7:侵略の始まり
「なるほどねぇ。炎の魔術師ベルトは死亡し、アナタ以外のギルドメンバーは全滅したと。……はぁ、希少な人材を失ったわ……」
豪奢な館の応接室にて、女領主アイリス・ニダヴェリールは唸っていた。
純白の髪を掻き上げながら、正面に座った『黒髪』の人間・エレンの報告を吟味する。
「それで、亡きベルトの遺志を継いで新たにギルドマスターになったと? アナタのようなゴミが?」
「はっ、その通りでございます……! なにぶん火急の状況でしたので、父も他に選択肢がなかったのでしょう。このたびは自分のような者が領主様のご視界に入ることを、どうかご容赦くださいませ……」
そう言って深々と頭を下げるエレン。ゴミと呼ばれてもまったく怒った様子はなく、弱々しく震えるばかりだ。
その様子に領主アイリスは気をよくした。「なるほど、躾は出来ているようねぇ」と小さく呟く。

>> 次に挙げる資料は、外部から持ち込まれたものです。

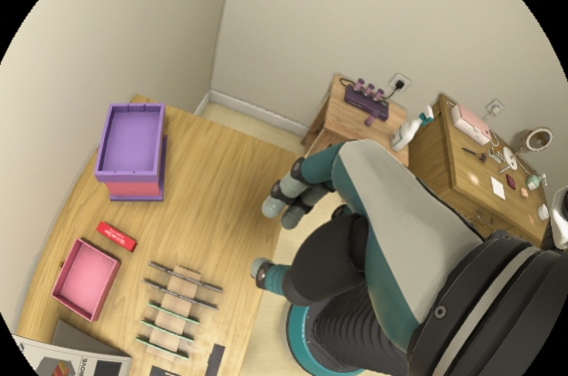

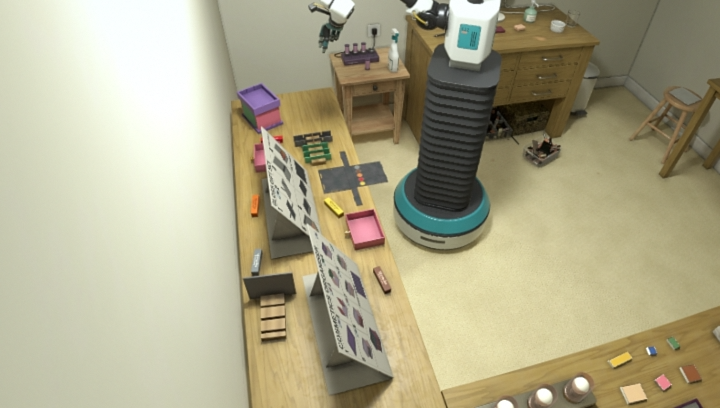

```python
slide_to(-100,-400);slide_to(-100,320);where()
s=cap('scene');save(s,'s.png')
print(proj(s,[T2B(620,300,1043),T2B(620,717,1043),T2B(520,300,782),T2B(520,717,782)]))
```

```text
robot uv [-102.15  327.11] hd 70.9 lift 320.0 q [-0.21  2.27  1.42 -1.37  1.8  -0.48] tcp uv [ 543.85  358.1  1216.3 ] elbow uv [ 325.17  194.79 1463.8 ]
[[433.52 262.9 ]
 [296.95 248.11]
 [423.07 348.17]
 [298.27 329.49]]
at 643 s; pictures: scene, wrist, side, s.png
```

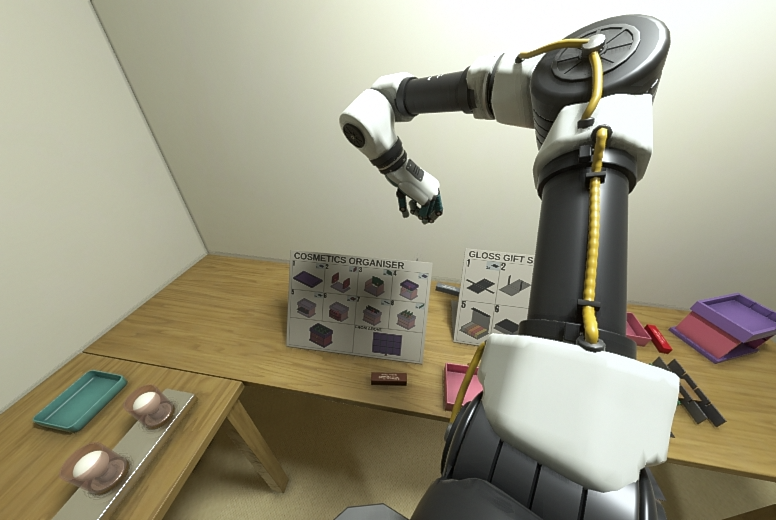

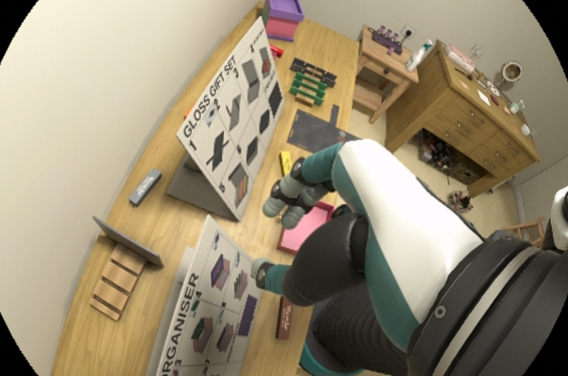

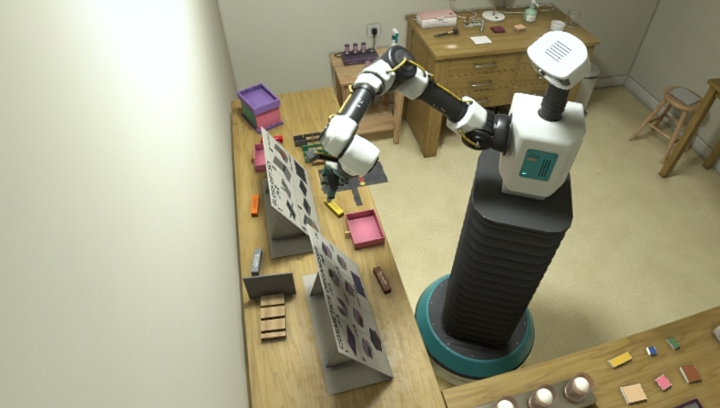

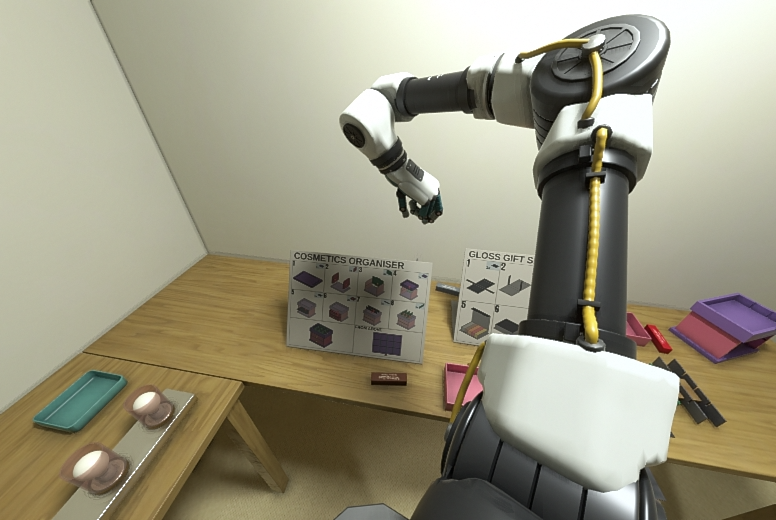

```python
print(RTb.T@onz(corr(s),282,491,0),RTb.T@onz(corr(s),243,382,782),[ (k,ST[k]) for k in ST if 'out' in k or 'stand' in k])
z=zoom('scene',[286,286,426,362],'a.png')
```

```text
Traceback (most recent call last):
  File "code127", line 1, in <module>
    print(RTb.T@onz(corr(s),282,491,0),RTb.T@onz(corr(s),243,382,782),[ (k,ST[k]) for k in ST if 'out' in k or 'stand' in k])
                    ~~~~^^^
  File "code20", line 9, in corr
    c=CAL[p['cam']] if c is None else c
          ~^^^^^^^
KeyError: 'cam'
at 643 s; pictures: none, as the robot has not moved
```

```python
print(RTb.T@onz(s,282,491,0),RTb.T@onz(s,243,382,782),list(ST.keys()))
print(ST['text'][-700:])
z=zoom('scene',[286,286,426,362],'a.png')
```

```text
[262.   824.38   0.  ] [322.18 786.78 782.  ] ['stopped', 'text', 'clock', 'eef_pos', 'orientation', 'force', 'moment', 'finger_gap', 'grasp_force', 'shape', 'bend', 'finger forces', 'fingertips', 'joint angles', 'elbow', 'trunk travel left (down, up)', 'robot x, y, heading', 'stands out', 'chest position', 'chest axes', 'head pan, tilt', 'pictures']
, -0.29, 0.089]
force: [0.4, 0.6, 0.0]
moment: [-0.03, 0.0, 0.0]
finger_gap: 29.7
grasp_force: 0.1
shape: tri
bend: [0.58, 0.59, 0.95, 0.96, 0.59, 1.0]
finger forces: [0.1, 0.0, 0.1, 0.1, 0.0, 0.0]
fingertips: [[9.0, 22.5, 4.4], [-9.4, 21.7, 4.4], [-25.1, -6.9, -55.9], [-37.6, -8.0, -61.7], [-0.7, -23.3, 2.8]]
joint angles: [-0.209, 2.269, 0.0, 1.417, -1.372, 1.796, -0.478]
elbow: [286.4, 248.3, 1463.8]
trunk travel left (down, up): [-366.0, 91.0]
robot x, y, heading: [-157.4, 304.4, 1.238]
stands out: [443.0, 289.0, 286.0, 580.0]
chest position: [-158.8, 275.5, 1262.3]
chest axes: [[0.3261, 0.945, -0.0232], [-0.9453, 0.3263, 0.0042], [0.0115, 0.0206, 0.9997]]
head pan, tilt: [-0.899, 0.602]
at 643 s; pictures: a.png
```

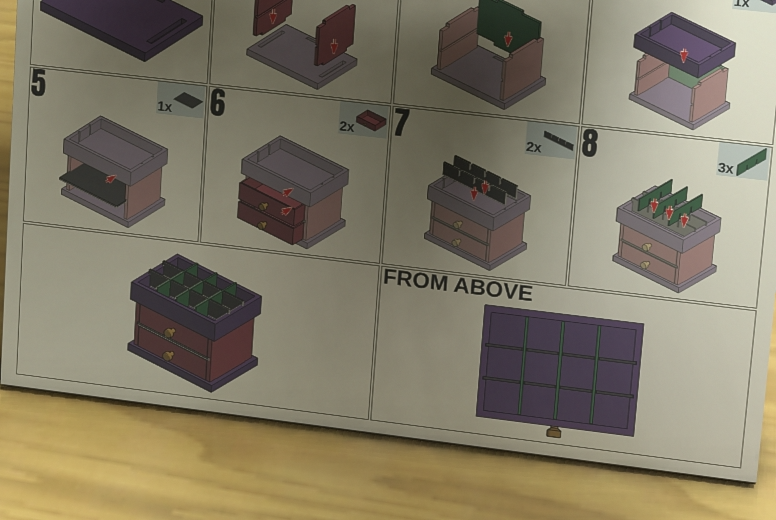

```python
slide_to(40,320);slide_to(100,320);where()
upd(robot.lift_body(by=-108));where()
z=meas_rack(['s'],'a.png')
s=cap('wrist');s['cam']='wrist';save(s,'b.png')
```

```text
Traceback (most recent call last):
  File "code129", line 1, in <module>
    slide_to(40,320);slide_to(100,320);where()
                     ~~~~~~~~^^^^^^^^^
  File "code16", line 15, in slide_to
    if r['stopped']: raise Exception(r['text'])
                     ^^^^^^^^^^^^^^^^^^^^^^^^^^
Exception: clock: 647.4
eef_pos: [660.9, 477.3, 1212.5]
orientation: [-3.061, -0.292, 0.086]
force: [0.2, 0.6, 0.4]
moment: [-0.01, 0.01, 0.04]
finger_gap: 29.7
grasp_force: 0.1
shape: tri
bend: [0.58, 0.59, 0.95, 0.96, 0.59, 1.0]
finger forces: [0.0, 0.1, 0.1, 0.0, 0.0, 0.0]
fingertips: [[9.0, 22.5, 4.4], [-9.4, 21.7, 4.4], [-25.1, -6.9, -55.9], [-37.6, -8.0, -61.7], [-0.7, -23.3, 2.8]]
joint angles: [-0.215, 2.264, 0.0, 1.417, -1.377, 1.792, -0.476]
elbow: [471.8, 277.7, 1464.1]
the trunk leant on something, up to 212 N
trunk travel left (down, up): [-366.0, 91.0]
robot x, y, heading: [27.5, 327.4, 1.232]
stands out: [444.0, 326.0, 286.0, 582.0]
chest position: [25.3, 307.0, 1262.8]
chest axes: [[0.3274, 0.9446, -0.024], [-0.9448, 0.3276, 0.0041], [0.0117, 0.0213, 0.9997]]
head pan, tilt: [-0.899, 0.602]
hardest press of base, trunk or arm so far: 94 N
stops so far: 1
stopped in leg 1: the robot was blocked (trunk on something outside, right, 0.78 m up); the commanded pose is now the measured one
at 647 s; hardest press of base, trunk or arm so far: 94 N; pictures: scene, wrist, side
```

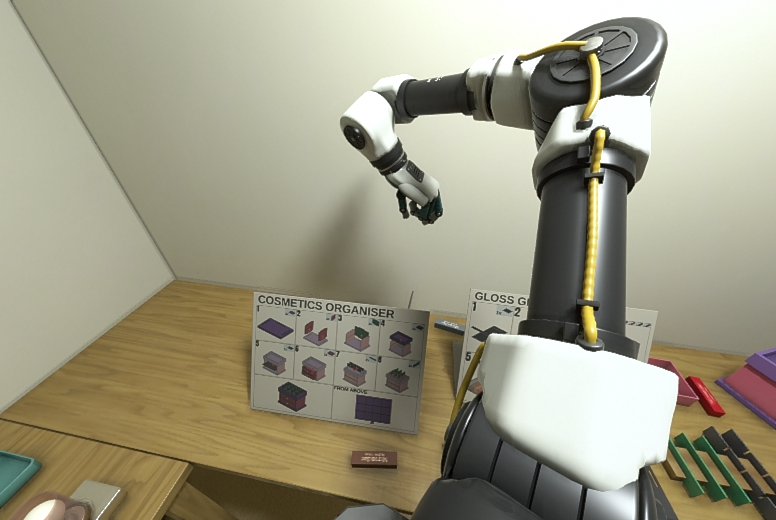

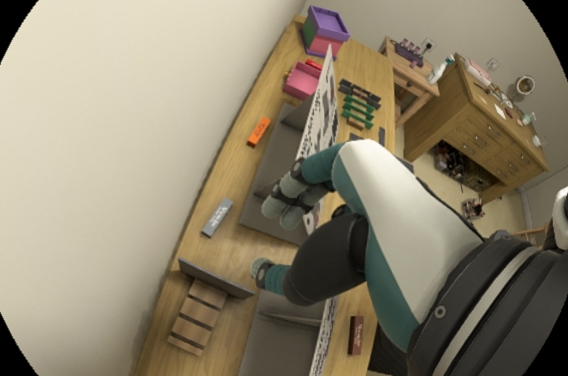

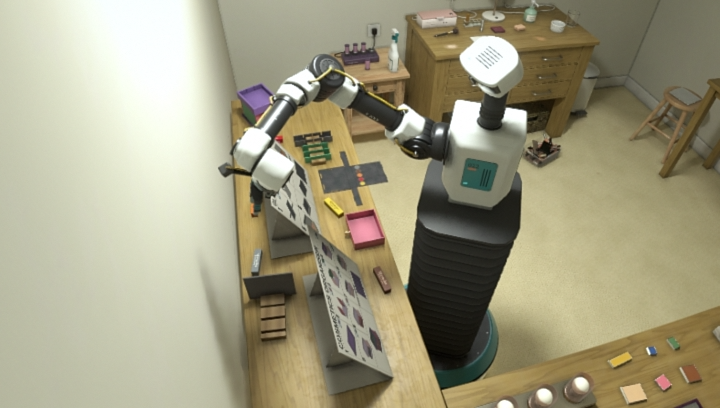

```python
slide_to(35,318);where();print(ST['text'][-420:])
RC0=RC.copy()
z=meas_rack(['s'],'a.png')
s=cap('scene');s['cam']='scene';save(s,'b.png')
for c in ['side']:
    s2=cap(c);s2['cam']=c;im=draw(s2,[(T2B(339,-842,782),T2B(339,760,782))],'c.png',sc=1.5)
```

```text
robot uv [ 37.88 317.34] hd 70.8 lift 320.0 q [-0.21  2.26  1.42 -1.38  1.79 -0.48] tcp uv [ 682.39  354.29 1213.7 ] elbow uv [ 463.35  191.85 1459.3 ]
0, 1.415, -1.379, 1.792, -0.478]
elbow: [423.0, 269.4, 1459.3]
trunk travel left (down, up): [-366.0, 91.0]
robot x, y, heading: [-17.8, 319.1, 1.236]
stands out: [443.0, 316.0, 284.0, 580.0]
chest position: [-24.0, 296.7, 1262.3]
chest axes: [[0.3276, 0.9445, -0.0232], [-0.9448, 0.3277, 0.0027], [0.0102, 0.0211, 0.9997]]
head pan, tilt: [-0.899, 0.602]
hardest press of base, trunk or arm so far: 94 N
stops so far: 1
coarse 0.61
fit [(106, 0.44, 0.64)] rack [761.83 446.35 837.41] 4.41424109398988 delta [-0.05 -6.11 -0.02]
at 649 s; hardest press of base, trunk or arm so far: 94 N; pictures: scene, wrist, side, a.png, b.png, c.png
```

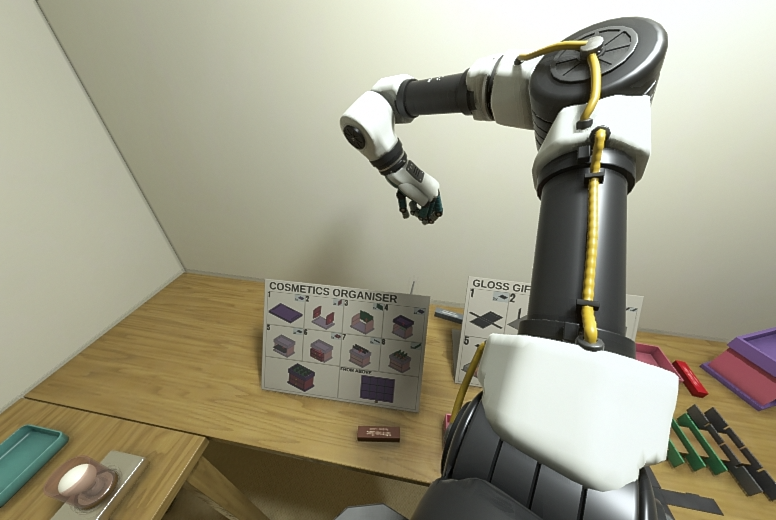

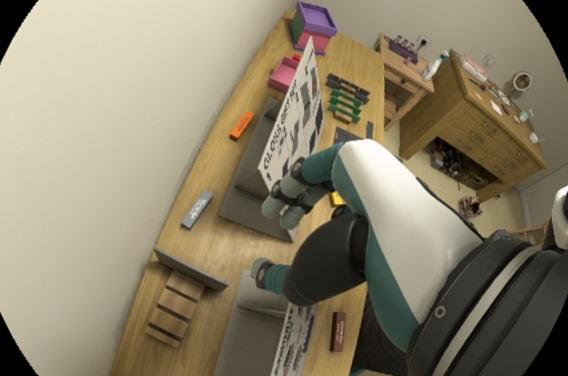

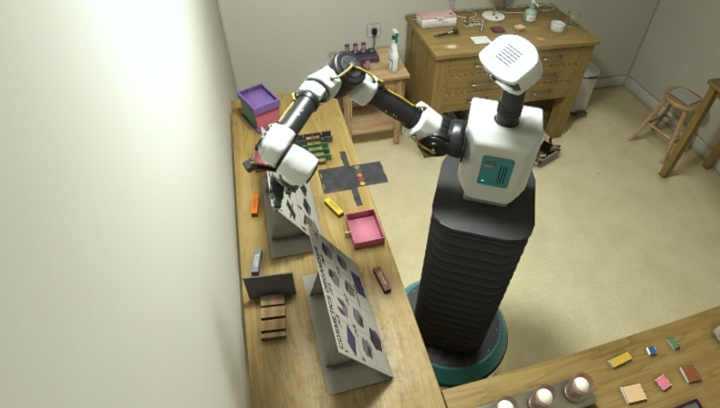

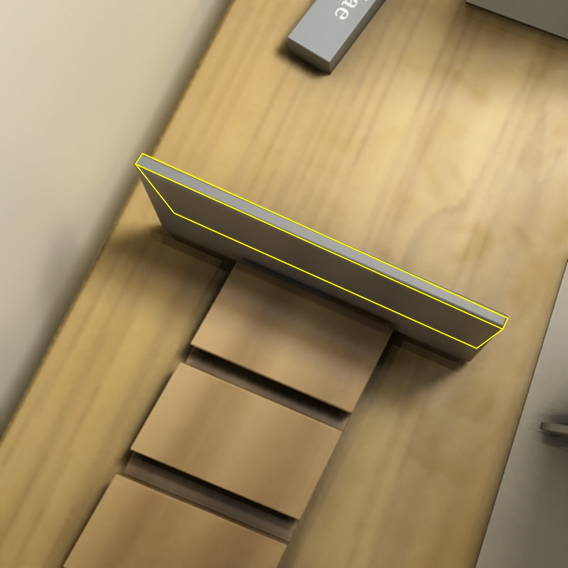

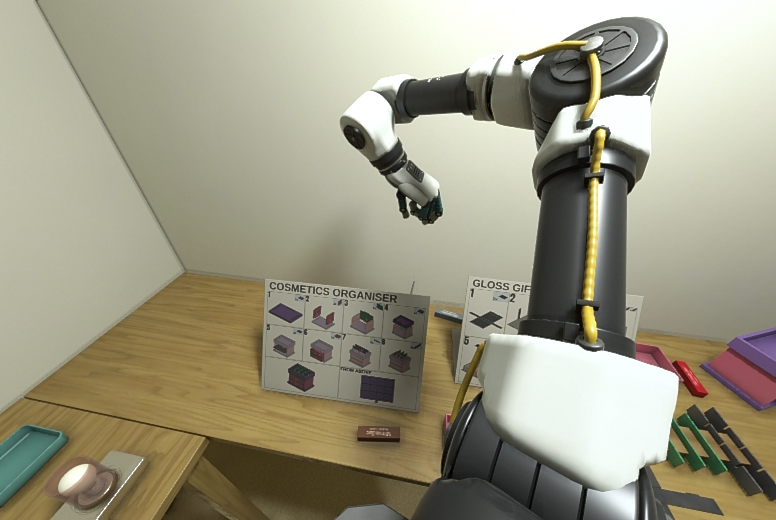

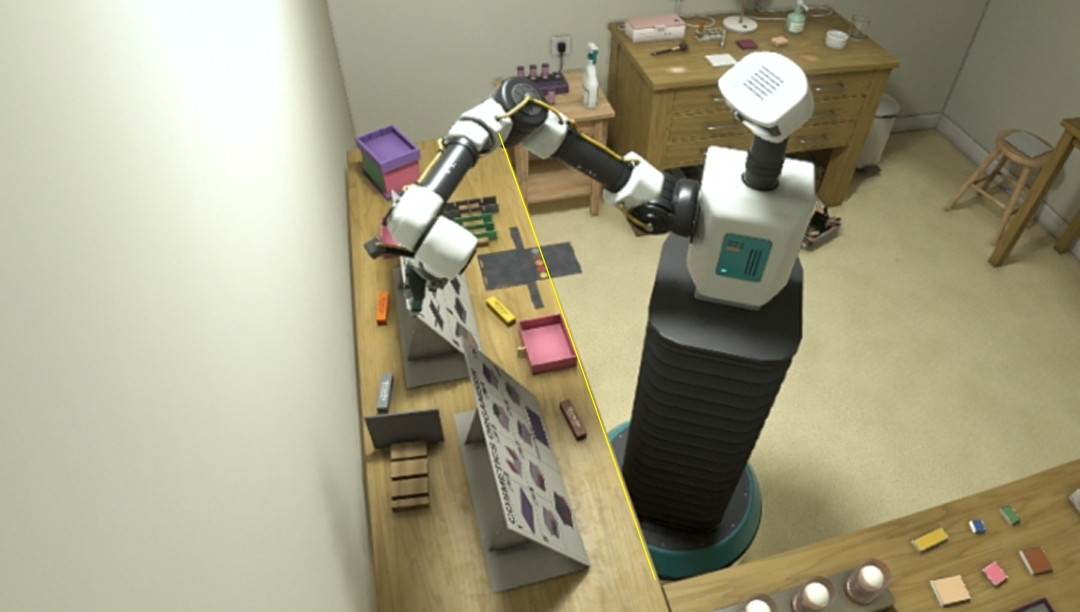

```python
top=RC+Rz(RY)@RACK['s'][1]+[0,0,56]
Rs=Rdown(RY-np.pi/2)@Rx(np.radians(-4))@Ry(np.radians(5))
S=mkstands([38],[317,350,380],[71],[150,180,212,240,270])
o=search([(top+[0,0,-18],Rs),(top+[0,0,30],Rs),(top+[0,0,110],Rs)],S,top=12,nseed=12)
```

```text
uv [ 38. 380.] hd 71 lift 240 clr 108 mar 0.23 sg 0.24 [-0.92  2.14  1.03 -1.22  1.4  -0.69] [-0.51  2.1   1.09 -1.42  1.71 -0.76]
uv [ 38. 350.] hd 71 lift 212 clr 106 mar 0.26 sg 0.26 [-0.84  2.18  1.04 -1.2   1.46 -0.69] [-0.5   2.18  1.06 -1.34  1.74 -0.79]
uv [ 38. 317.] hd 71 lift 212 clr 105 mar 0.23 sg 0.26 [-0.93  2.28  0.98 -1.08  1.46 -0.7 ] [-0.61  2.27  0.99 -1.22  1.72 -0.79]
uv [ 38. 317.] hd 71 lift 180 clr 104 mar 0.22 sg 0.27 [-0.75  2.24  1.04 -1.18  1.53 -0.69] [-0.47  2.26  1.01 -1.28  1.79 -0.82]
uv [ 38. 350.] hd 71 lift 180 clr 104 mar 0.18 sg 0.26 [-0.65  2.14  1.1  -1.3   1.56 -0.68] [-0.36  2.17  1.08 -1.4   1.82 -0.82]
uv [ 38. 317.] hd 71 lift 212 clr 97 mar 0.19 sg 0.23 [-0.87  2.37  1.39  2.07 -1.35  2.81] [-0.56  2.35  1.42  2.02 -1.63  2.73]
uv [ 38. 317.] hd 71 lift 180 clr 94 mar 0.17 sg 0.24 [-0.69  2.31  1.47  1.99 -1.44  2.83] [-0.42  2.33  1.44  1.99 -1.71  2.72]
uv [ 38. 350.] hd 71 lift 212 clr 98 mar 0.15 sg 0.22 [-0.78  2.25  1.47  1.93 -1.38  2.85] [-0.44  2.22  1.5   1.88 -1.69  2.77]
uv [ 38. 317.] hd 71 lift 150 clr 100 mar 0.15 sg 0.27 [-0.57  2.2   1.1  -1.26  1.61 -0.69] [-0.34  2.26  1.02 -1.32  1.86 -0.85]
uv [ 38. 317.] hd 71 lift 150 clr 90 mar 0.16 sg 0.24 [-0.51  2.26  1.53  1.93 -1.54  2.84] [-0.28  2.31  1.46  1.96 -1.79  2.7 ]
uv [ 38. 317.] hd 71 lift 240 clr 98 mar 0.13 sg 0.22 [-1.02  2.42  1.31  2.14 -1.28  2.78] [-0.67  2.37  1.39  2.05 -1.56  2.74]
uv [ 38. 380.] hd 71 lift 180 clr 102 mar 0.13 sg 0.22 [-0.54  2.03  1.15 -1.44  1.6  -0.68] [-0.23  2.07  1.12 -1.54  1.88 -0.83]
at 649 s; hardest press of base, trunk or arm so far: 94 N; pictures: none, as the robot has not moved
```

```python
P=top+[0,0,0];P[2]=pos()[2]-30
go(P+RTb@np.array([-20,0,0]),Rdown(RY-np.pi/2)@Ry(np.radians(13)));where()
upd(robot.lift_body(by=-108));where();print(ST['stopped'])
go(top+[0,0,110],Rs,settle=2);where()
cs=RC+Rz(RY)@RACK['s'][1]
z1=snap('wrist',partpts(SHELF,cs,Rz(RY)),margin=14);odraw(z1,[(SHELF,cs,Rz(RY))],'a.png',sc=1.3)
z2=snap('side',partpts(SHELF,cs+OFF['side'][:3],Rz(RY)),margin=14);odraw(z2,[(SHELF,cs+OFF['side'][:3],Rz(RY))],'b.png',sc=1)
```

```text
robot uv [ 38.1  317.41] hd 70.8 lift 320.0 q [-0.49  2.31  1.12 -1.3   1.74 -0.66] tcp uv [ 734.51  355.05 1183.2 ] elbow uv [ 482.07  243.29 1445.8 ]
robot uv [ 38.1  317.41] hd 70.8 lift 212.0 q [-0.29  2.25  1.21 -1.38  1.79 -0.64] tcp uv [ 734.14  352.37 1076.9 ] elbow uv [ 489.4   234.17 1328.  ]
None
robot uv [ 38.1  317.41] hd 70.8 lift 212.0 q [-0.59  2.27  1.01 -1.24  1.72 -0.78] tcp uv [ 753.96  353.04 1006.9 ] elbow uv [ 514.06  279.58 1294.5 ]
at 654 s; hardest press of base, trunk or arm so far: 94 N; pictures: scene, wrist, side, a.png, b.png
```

「ゴミはゴミでも、従順なゴミのようで何よりだわ。ベルトも少しは大人しかったら、領主としてやりやすかったんだけどねぇ……」
――この世界において、領主の仕事は二つある。
まず一つ目は民衆から税金を集め、それを使って治水工事や公共物の修繕を行い、民の生活をより良くすることだ。
そして二つ目は、領内における『テイマーギルド』の監督である。
「魔物を操り、様々な業務を請け負うテイマーギルド。この地にも十人から百人規模のギルドがいくつも存在しているわ。
しかしどれだけ大きなところでも、テイマーは領主に忠実でなければならない。なぜだかわかる?」
「はっ。凶悪な魔物どもの保有を許されているのですから、それも当然でしょう」
「正解よ、人並みの知能はあるようねぇ」
小馬鹿にしつつも彼女は静かに頷いた。
――領主に対して絶対忠実。それがテイマーギルドの不文律である。
力を持つということはそれだけ大きな責任が伴う。
一度でも領主に反抗的な態度を取ってしまえば、そのギルドの者たちはたちまち国から『危険分子』として扱われ、地を這いまわることになるだろう。
「ベルトはまぁ、国でも希少な魔術師だったからね。ある程度のワガママは許してあげたわ。
だけどゴミ……アナタは違う。黒髪の者なんて、即刻ギルドマスターの座を取り上げてもいいような存在よ。見ているだけでも不快になるわぁ」
嘲りの笑みを浮かべるアイリス。
もしも目の前の男が少しでも反抗的だったり、あるいは馬鹿にされても毅然としているようなら、本当に彼女はギルドマスターを辞めさせていただろう。
黒髪のゴミにそんな態度は求めていないのだ。
ゴミはゴミらしく打ちひしがれて、こちらの嗜虐心を満たすのが仕事なのだから……!
そんな歪んだ欲求を抱いているアイリスに対し、エレンという男は――、
「はっ、生まれてきて申し訳ありませんでした……ッ! 偉大なアナタ様に比べ、自分は矮小なゴミであります……! こんなゴミでもよろしければ、どうかアナタ様のために尽くさせてくださいッ!」
そう叫びながら、彼は涙を流して頭を下げてきたのだ――!
「んンっっっ!」
ゾクゾクとした感覚が背筋に走る……!
若い男の『理想通り』の対応に、妙齢の女領主は頬が自然と緩むのを感じた。
「ふっ、ふふふふふ……! いいわねぇアナタ、自分の立場がよくわかっているじゃないッ! 特別に私の名前を呼ぶことを許すわ。さぁ、『アイリス様に忠誠を誓います』と叫びなさいっ!」
「ははぁッ! 自分エレン・ペルセフォネは、美しきアイリス様に忠誠を誓いますッ!」
「っっっ!」
命令せずとも『美しき』を枕言葉に添えるとは、本当によくできたゴミだ……!
よく躾けられた犬を前に、アイリスは満足げに微笑むのだった。
「……ハッ」
――その男の口元が、嘲笑に歪んでいるとも知らずに……!
※新ジャンル【ホストにハマって都合よく操られる系ヒロイン】のアイリスさん(29歳)です。